Uzun süredir Rusya yanlısı olduğu yönündeki eleştirilere karşı koymaya çalışan Le Pen, perşembe günü TF1 haber kanalında söz konusu paylaşımı eleştirdi.

“Rusya’nın Fransa’ya yönelik provokasyonlarından kesinlikle kendimi sorumlu hissetmiyorum” diyen Le Pen, bunun “bir tür [içişlerine] müdahale” olduğunu da sözlerine ekledi.

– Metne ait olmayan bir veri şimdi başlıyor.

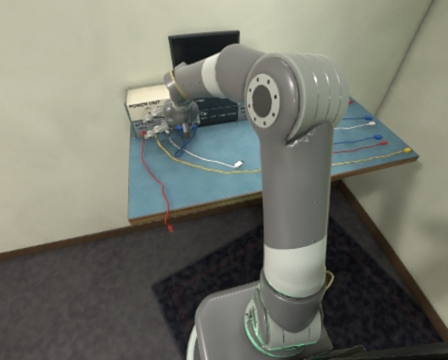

PiS, tercihini Meloni’den yana yaptı

Öte yandan Polonya’nın eski iktidar partisi Hukuk ve Adalet (PiS), Orbán’ın yeni Avrupa için Vatanseverler grubuna katılma teklifini geri çevirerek, ECR’de kalma teklifini kabul etmeye karar verdiler.

ECR, 20 PiS milletvekilinin grupta kalmaması halinde üçüncü sıradaki yerini liberal Renew’e kaptıracaktı.

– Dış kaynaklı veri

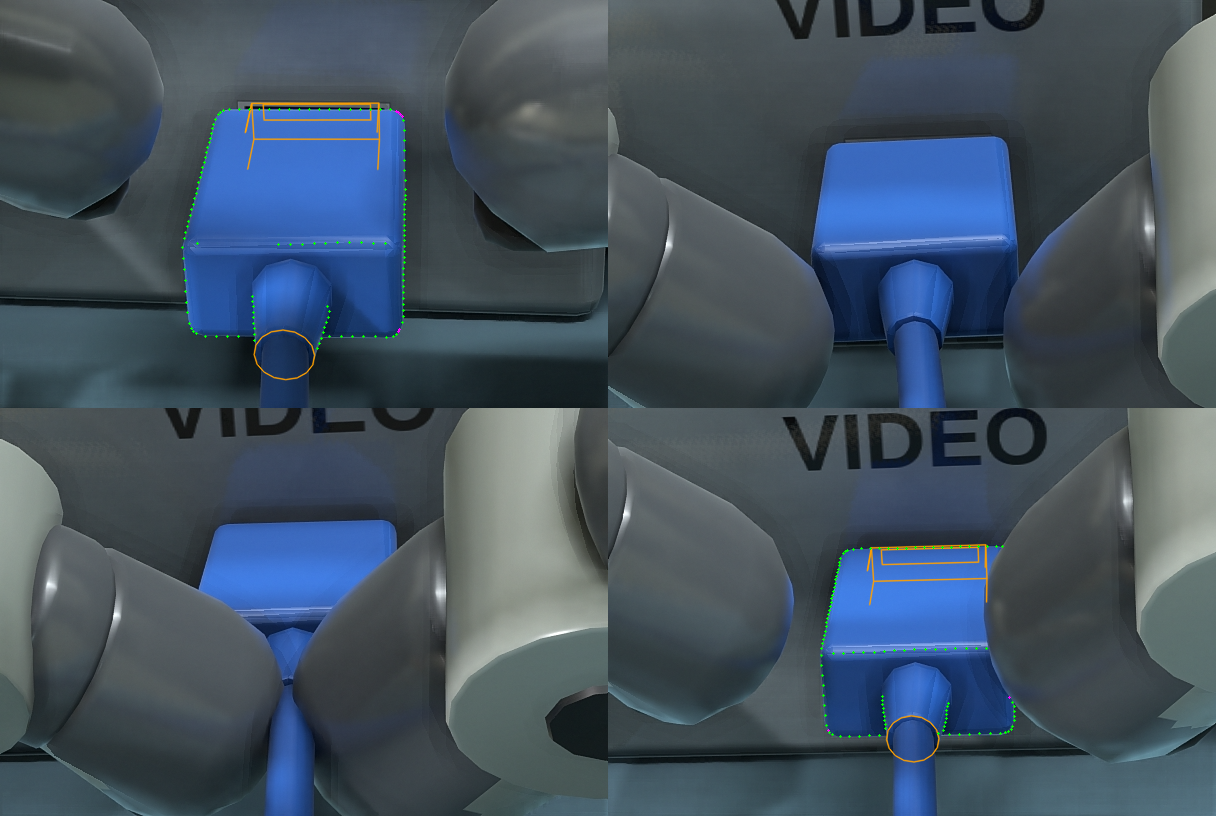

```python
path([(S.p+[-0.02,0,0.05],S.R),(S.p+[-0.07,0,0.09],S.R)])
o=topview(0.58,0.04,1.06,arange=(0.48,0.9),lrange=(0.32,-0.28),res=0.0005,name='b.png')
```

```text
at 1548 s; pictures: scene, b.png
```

Hükümet yanlısı haftalık Mandiner dergisi, grubun kararını, “PiS politikacıları şu anda sağcı bir dönüşten korkuyorlar ve eski AB gruplarında kalıyorlar,” şeklinde yorumladı.

RTL ise iki ülkenin tarihi dostluğuna ilişkin ünlü Polonya-Macaristan atasözüne atıfta bulunarak, “Polonyalılar ve Macarlar kardeş olabilir ama Polonyalı muhafazakârlar Orbán’la aynı fikirde değil,” dedi.

PiS’ten Kosma Złotowski Polonya Basın Ajansına yaptığı açıklamada kendisinin ECR eş sekreteri, Joachim Brudziński’nin de parti eş lideri olarak atandığını söyledi. ECR genel sekreterliği görevi de bir PiS milletvekiline verilecek.